Reflecting on that experience, she set to work, getting down on her knees and scrubbing. She painted the floors in a vivid yellow, manufacturing her own sunshine. The once-pitiful rooms were soon “gladdened in the mornings by a miraculous sunbeam.”
She was undaunted by the slum dwellers, “My manner was all trust and good cheer — the only preparation needed for success among the poor.”
Rose’s strategy worked. An old woman living on the ground floor — referred to as “that thing” by other tenants — was transformed by Rose’s kindness. She “shines with happy smiles now,” Rose wrote. “Everybody is growing to like her, because I liked her and said respectfully that she had a soul, and Our Lord loved her.”
Rose’s confidence in God’s providence and the daily mercy of the public was so high she refused any payment from patients. Instead, she placed ads and wrote appeals in newspapers, hoping to interest potential benefactors.
She was not without critics, however. Some questioned her insufficient nursing training, others the “dirty” occupation, and still others suggested she encouraged beggars. To Rose, she could not, in good conscience, neglect the poor, even when the work was endless. Rose also suffered. Twice during the first year of her work, she nearly died of pneumonia.
Welcome the Child, Welcome the Lord
Though the Dominican Sisters at Our Lady of Good Counsel focused their care on adults with cancer, they made a few memorable exceptions, caring, on occasion, for children. One child was Mark Mandell. Around 1960, one-year-old Mark suffered a severe brain injury from a car accident. Doctors performed two surgeries and warned that he would die soon. His mother, JoAnn Mandell, who was pregnant with her fifth child, was struggling to care for him and her other children.
A devout Catholic, Mandell prayed to St. Jude, the patron saint of hopeless causes. “Pray for me, who am so needy,” she read from a prayer card. “Make use, I implore you, of that particular privilege accorded to you to bring visible and speedy help where help is most despaired.”
A relative volunteered at Our Lady and proposed the idea that the sisters there could help. The Mother Superior agreed to keep the toddler in their care, assigning him to a nun with an unforgettable name — Sister Jude. “It was an answer to prayer,” said Mandell, who is now ninety.
Mark lived briefly at Our Lady, where he was wheeled around, always smiling at patients. His family visited from Farmington, Minnesota, on weekends, giving him haircuts and bringing toys. He turned two.

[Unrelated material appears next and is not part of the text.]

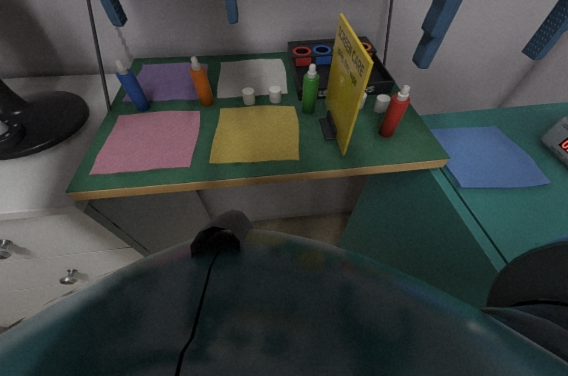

A column in the St. Paul Pioneer Press described him as “sunshine personified in a building where the human stories too often are in their last chapters.” The columnist Gareth Hiebert, under the pen name Oliver Towne, described Mark’s room at Our Lady as filled with toys, dubbing him the “King of Our Lady of Good Counsel.”
Knowing Mark was in such good hands was a tremendous relief to the Mandell family. “The nuns were absolute lifesavers,” Mandell said. “They helped us through the most difficult time in our lives.”
When he died on May 16, 1961, the nuns made the arrangements for his funeral. Over the years, Sister Jude never forgot the Mandell family, and the Mandell’s, for their part, never stopped praying to St. Jude for intercession.
An Order is Born
Something deep was at work in Rose as she eventually began fundraising to purchase her first freestanding, free cancer home. All money raised and all donor names were printed from time to time in The New York Sun.
She was buoyed by an art instructor named Alice Huber who decided to join Rose’s cancer outreach. The two women forged a close friendship and together founded the Congregation of St. Rose of Lima.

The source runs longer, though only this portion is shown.